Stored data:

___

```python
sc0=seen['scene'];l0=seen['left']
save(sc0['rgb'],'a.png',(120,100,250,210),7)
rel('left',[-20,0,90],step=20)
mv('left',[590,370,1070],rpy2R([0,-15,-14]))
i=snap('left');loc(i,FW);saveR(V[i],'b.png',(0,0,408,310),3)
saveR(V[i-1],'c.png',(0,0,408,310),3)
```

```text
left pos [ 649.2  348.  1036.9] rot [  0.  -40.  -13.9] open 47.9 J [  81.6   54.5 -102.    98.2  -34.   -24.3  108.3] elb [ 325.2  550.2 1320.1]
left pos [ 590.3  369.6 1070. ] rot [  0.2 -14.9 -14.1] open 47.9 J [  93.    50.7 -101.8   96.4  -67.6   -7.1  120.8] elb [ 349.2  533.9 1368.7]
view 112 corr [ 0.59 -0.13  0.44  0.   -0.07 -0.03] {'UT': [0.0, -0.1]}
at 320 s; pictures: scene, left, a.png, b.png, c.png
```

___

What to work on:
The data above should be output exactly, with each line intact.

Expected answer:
```python
sc0=seen['scene'];l0=seen['left']
save(sc0['rgb'],'a.png',(120,100,250,210),7)
rel('left',[-20,0,90],step=20)
mv('left',[590,370,1070],rpy2R([0,-15,-14]))
i=snap('left');loc(i,FW);saveR(V[i],'b.png',(0,0,408,310),3)
saveR(V[i-1],'c.png',(0,0,408,310),3)
```

```text
left pos [ 649.2  348.  1036.9] rot [  0.  -40.  -13.9] open 47.9 J [  81.6   54.5 -102.    98.2  -34.   -24.3  108.3] elb [ 325.2  550.2 1320.1]
left pos [ 590.3  369.6 1070. ] rot [  0.2 -14.9 -14.1] open 47.9 J [  93.    50.7 -101.8   96.4  -67.6   -7.1  120.8] elb [ 349.2  533.9 1368.7]
view 112 corr [ 0.59 -0.13  0.44  0.   -0.07 -0.03] {'UT': [0.0, -0.1]}
at 320 s; pictures: scene, left, a.png, b.png, c.png
```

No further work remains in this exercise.